Mobility and urban transport are issues that have traditionally received relatively little attention within urban geography. Discussion of them has tended to be restricted to the sub-discipline of transport geography (Knowles et al. 2007) and has typically made only a limited impression on the literatures of urban geography, rarely appearing as substantive discussions within urban geography textbooks, for example. Transport, mobility and related issues were similarly marginalized within the broader realms of urban studies and sociology (Hawkins 1986). However, we can recognize the beginnings of a change in the treatment of these issues within the social sciences generally and urban geography specifically. This is resulting in discussions of transport and mobility seeping across the traditional disciplinary boundaries within which they have been contained and emerging as central concerns, or at least significant contemporary issues, within a number of disciplines such as urban geography and sociology.

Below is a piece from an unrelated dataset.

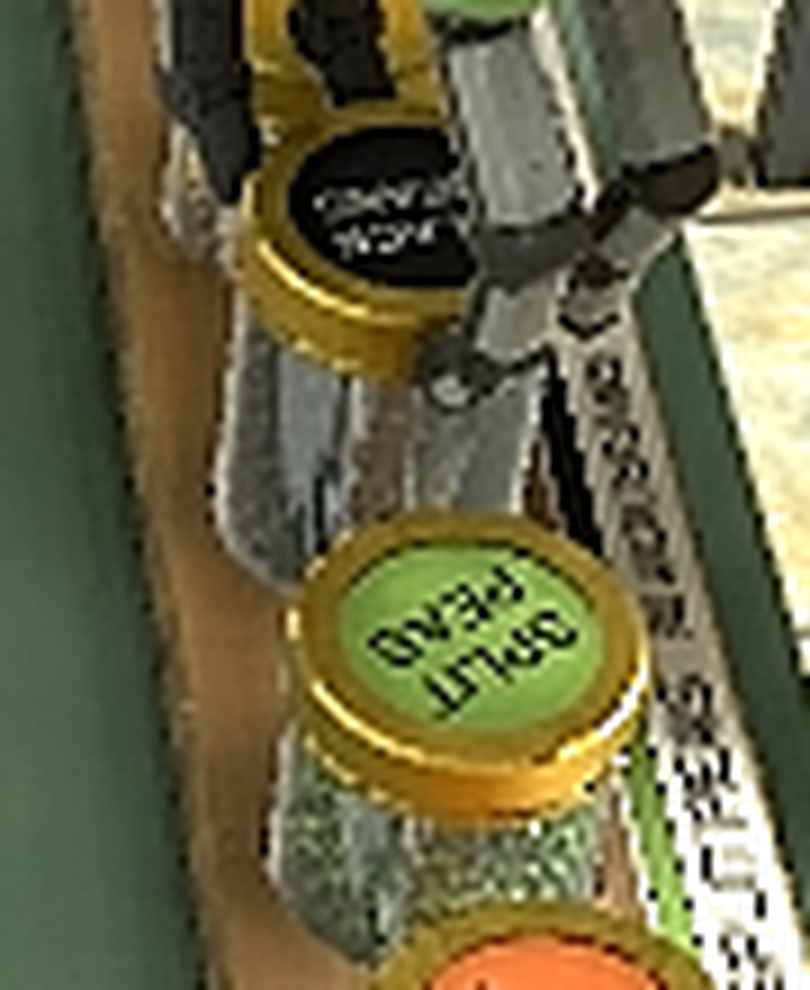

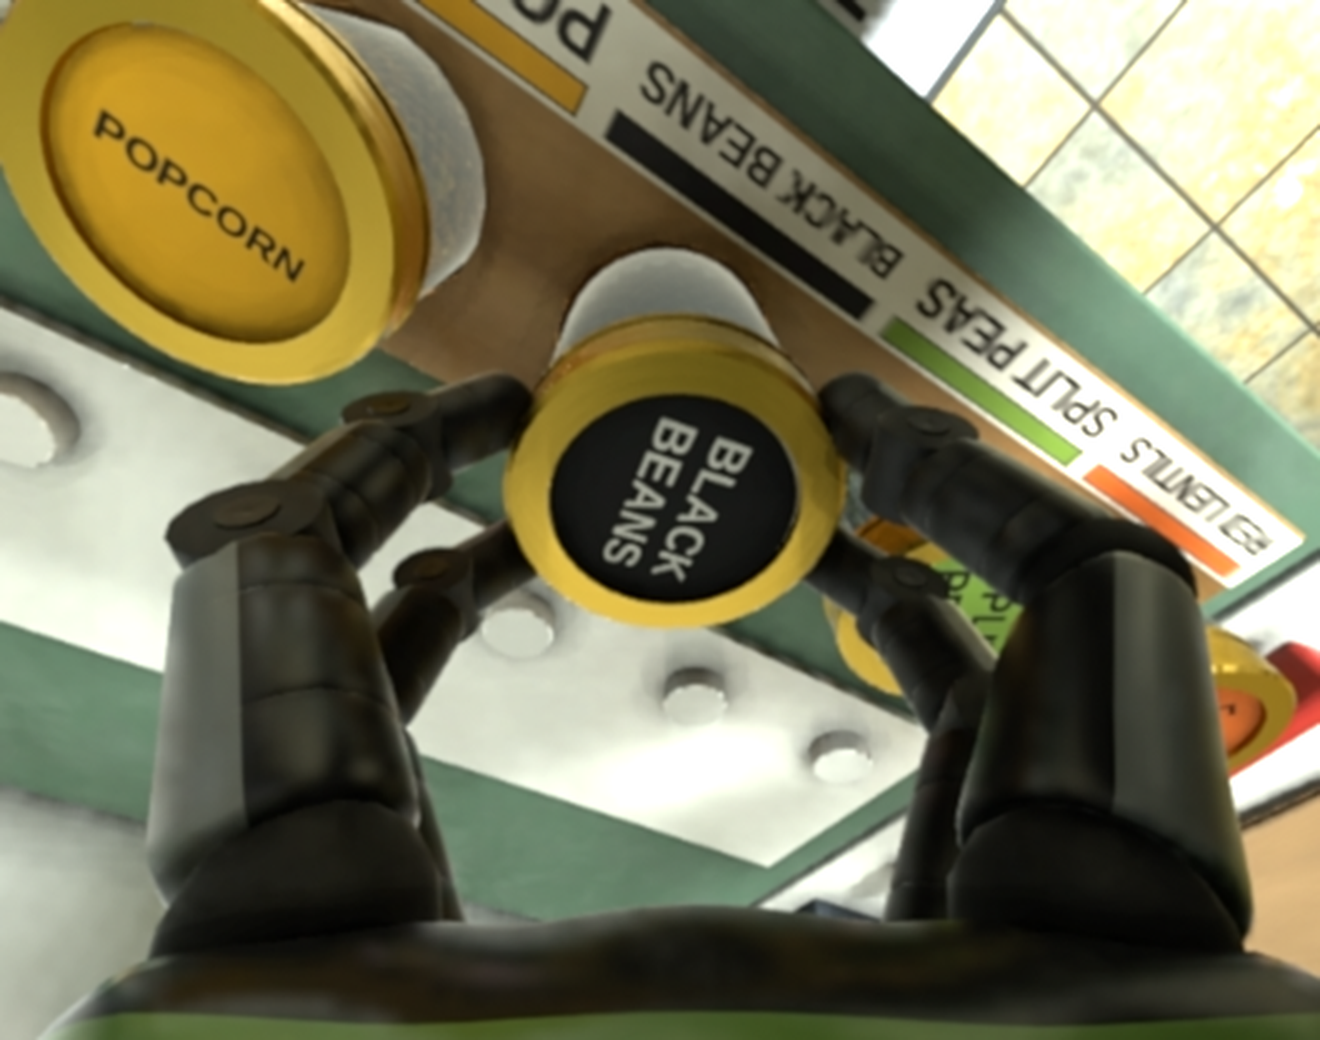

The reasons for this are numerous and include the almost universal recognition of the

impacts of emissions associated with transport on the environment and their role in processes of climate change; the acceptance that the world is approaching peak oil and that cities must adapt accordingly (Atkinson 2007a, 2007b, 2008); a widening recognition of the role of transport and mobility as dimensions of social exclusion; and the emergence of a ‘mobilities’ paradigm within the social sciences that sees mobility as more than the functional expression of the need to get from A to B but as something central to contemporary culture and senses of identity (Sheller and Urry 2000, 2006).